我呛咳了起来,牵动了身上的伤口,但我又不敢乱喊,脸憋得通红,然后就听到他们看着我哄笑着。
“凤姐,看来今天运气不错啊,看上去好像还是个雏儿啊。”女人眼神在我身上来来回回的打量着。
我不知道什么是雏儿,我疑惑的看着凤姐,凤姐却像是没看到我一样,也吐出一口烟圈,对那个女人眨了眨眼睛说:“一会儿就知道了。”
一会儿就知道了?知道什么?我也不敢多嘴问。
然后,凤姐推着我进了最里面的一间屋,屋子里的东西我都没见过。
一个乳白色的、椭圆形高高立着的东西,里面还有水响动的声音;旁边的墙壁上挂着一张大镜子,镜子前的台子上摆放着许多小小的瓶子,里面装着五颜六色的东西;靠墙壁的位置,摆放着一个足有两米长的大大的乳白色缸子,缸子里有半缸冒着热气的水,我心想,城里的水缸长得真是太好看了。
后来我才知道,那些是马桶、梳妆台和浴缸。
我紧张又尴尬的站着,不知道凤姐要做什么,凤姐让我等着,几分钟之后,她拿着几件干净的衣服进来,然后叫我脱。

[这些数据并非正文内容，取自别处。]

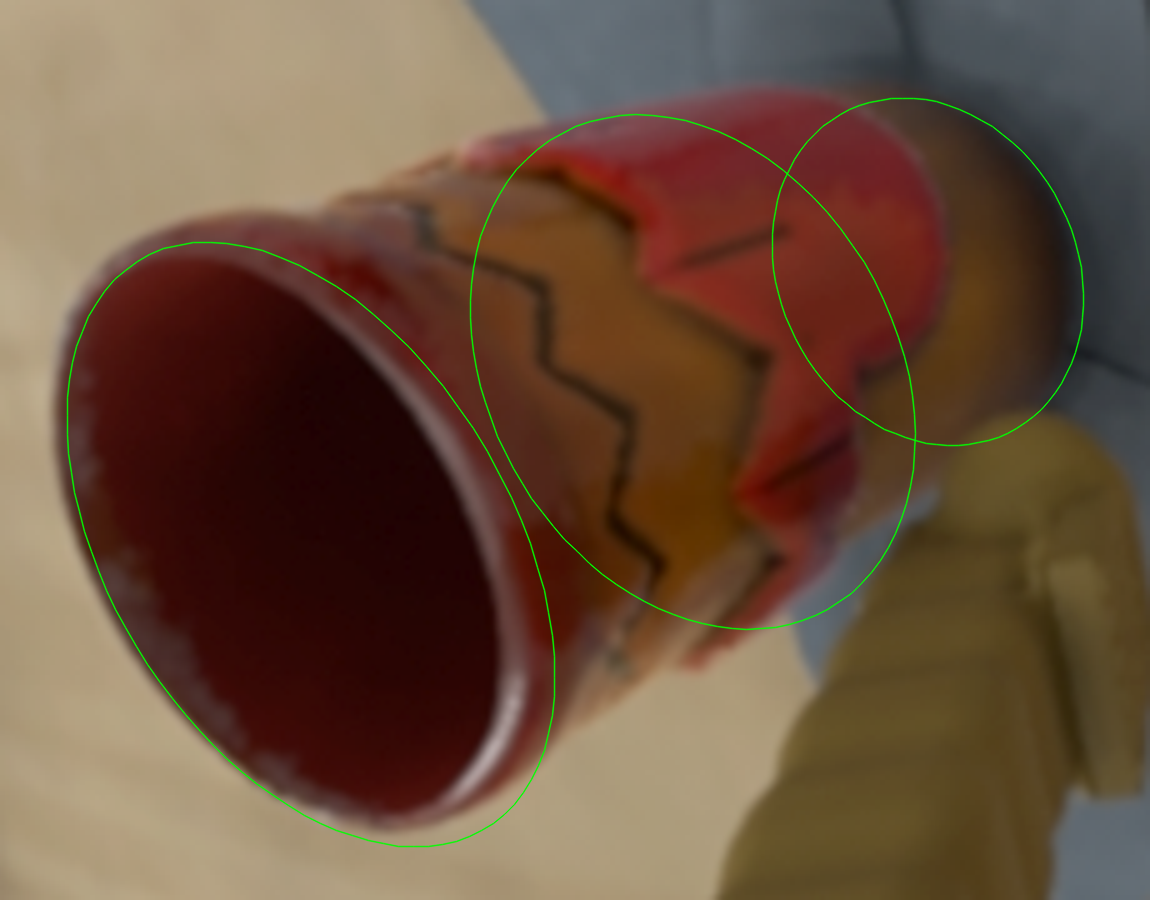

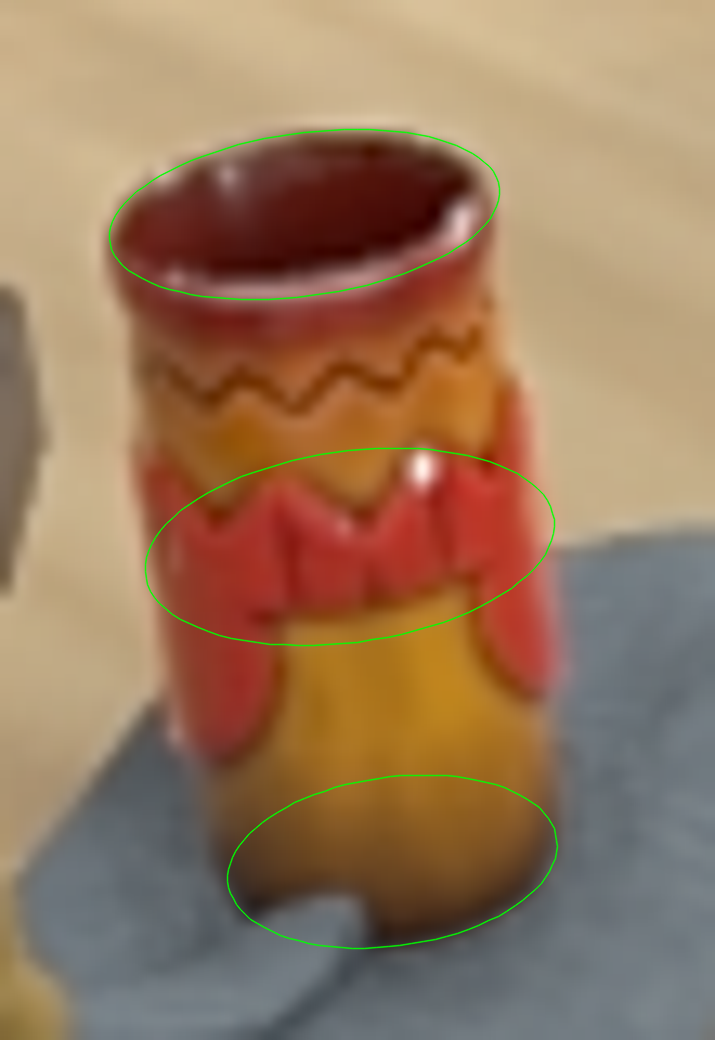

我尴尬极了,脸一下子就涨得通红,从小到大,除了外婆之外没有人看过我的身体,外婆说不能随便给别人看,尤其是男人,我不懂为什么,但外婆不会害我的,她说的话我都听。
我攥着衣角,红着脸问凤姐:“为,为什么要脱?”
凤姐指着我身上的旧棉袄,“你身上脏兮兮的,先洗干净了,我帮你换药。”
这件旧棉袄是外婆给我缝的,是她唯一留给我的东西,尽管已经不贴身,好几个地方都掉线露出里面黑乎乎的棉花团,但这是我唯一能御寒的东西了。
一想到这个,我就觉得无比委屈,我这么努力的想活下去,可是为什么总是这么艰难呢?
生活总是如此艰难吗?还是只有小时候如此?
没人告诉我答案,但是很久很久之后,我才明白过来,人生总是如此。
我紧张的跟凤姐解释,我没有衣服可以换洗,虽然这件旧棉袄又脏又臭,但我还是很喜欢它。

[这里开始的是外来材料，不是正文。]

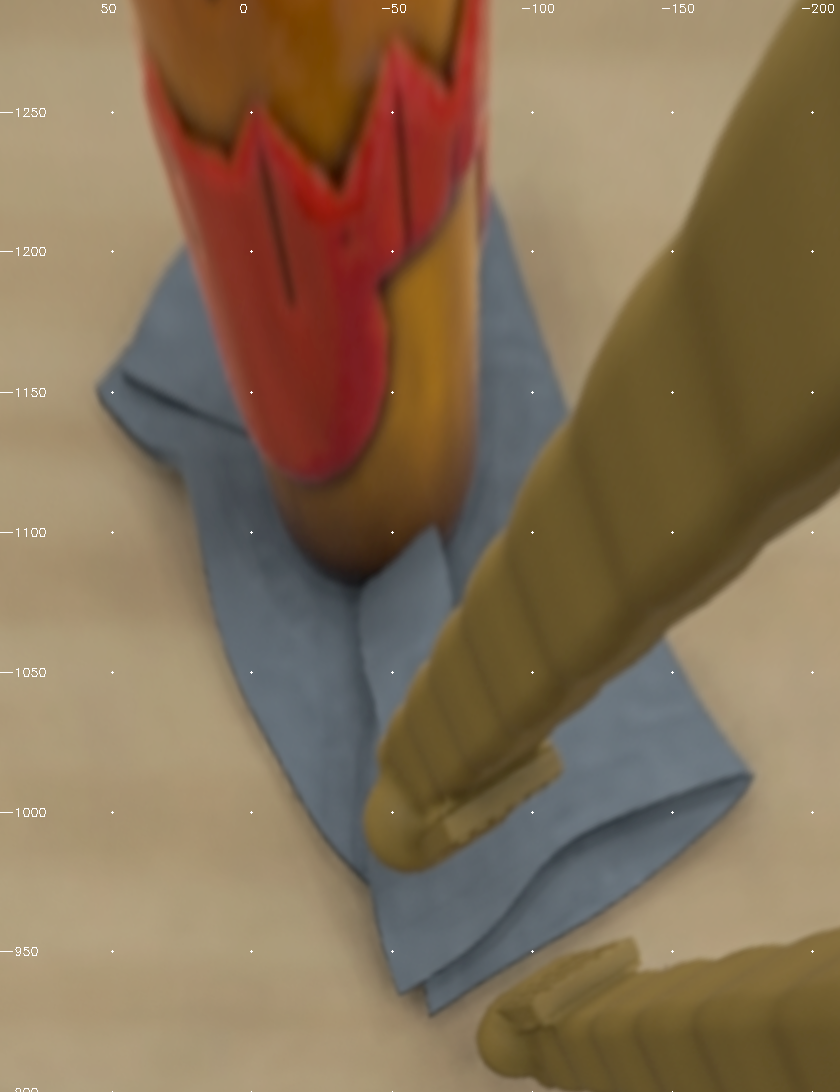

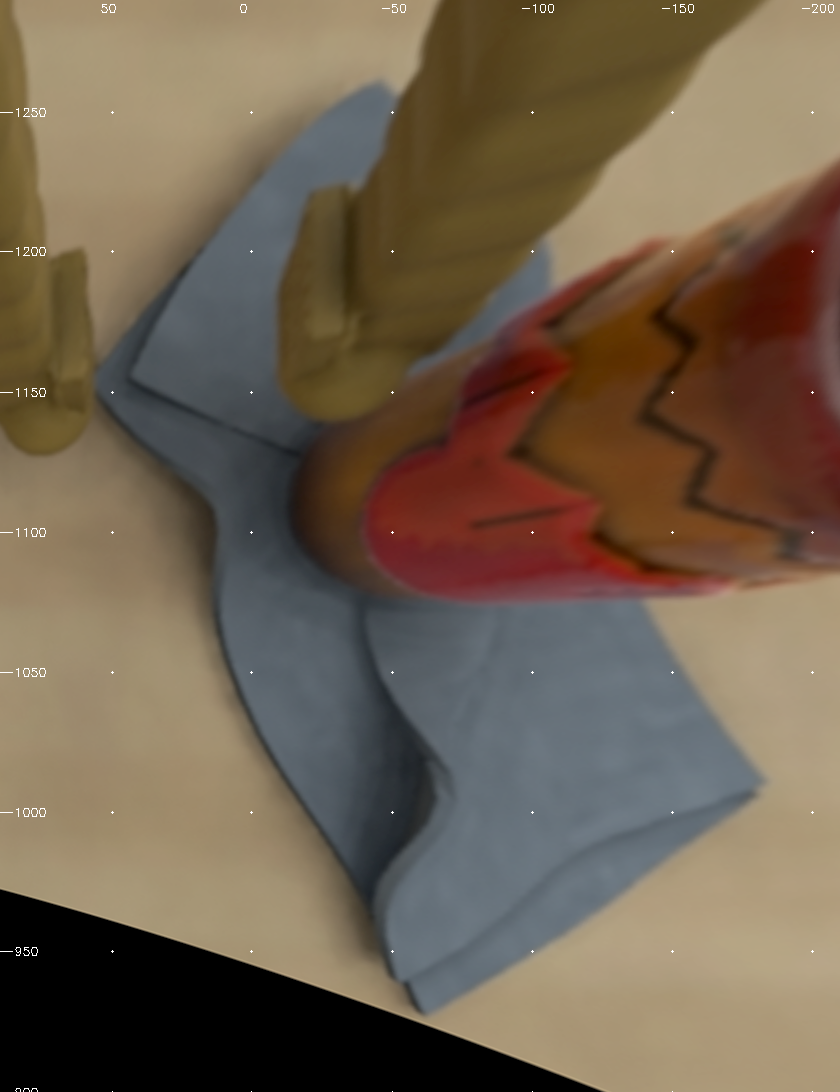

凤姐开始动手脱我身上的衣服,说:“以后跟着我,只要你听话,我保证你吃香的喝辣的,想穿什么样的漂亮衣服都有,这种衣服,你以后都用不到了。”
后来,在无数个凌冽的寒夜里,当我穿得起各种名牌,买衣服不再畏手畏脚的看吊牌上的标价时,我最怀念的,却是这件脏兮兮臭烘烘的旧棉袄。
当凤姐脱下我身上最后一件破烂不堪的贴身衣服时,我布满污垢与油腻的身体,呈现在了她的面前。

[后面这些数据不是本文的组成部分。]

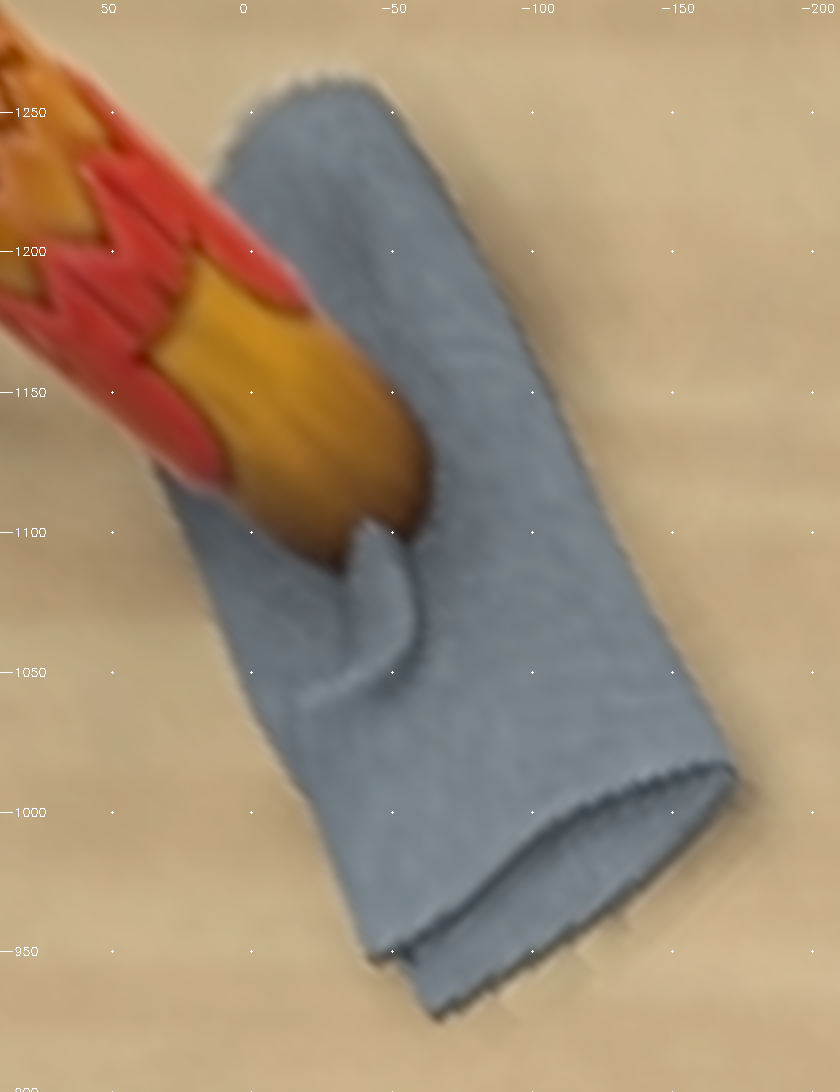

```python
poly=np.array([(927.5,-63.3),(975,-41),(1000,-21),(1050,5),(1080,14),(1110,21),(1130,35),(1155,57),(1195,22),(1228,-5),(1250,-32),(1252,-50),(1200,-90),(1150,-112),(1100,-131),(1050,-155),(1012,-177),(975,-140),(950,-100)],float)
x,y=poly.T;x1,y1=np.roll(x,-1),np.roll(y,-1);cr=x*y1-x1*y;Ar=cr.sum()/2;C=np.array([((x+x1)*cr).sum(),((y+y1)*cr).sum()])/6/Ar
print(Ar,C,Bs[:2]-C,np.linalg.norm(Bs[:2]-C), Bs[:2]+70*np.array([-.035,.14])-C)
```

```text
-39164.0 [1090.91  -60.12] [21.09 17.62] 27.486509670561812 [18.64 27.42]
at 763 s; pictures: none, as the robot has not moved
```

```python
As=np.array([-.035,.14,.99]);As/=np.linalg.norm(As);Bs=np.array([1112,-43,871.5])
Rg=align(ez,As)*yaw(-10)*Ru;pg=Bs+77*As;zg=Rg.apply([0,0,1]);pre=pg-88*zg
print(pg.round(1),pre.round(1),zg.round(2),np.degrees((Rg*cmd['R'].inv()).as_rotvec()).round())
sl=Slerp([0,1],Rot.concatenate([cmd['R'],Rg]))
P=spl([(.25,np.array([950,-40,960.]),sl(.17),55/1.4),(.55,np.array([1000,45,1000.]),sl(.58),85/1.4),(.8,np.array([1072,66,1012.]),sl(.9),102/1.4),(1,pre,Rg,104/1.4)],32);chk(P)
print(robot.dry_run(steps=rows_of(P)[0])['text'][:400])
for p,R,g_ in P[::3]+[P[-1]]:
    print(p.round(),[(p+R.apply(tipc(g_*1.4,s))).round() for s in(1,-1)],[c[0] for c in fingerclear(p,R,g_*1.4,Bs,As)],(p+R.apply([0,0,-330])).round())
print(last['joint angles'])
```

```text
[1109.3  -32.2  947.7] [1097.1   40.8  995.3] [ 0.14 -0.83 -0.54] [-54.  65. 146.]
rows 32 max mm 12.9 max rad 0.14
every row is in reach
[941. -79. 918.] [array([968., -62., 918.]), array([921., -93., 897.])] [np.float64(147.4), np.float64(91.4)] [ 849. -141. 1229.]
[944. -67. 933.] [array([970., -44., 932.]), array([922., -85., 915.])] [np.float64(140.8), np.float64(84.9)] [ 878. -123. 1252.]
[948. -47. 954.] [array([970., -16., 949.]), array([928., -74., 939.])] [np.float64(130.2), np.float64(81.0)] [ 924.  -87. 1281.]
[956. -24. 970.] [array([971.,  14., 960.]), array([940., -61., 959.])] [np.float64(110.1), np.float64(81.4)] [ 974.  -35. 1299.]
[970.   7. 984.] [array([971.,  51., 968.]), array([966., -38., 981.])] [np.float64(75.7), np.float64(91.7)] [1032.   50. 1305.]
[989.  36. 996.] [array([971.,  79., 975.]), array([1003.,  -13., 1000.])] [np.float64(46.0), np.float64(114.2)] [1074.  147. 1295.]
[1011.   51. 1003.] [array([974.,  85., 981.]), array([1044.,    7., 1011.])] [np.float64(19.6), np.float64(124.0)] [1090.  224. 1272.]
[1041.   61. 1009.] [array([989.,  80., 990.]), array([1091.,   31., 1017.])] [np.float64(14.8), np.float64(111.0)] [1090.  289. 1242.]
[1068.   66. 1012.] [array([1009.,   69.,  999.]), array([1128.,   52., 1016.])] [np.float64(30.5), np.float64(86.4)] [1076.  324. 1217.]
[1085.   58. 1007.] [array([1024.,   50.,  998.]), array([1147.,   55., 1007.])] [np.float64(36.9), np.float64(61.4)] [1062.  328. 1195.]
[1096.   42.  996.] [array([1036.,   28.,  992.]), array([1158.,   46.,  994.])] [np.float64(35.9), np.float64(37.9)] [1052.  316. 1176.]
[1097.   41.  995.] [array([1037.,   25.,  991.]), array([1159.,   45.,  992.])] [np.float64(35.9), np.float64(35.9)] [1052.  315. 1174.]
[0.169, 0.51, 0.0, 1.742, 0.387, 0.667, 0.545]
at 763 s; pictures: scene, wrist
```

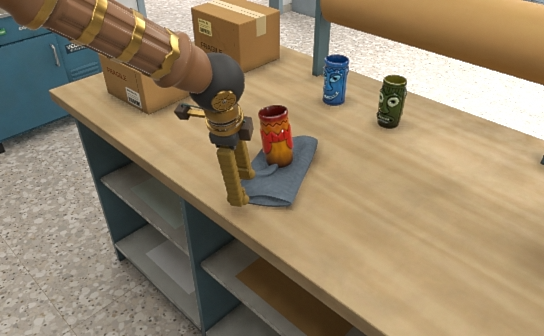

凤姐满意的看着我,手指在我身体上缓慢的划过,我浑身紧绷得像是拉满了的弓弦,脸红得要滴出血来。凤姐的手指在我身上一路划着,她的手指很滑,我有点害怕身上的污垢弄脏了她的手,但凤姐一点都没在意,手指在我身体上一圈一圈的打着圈圈。
我紧张得全身都在发抖,不知道她到底要做什么,只是感觉身体变得和平时有点不一样,就好像有着一股奇怪的火,随时都要爆发出来。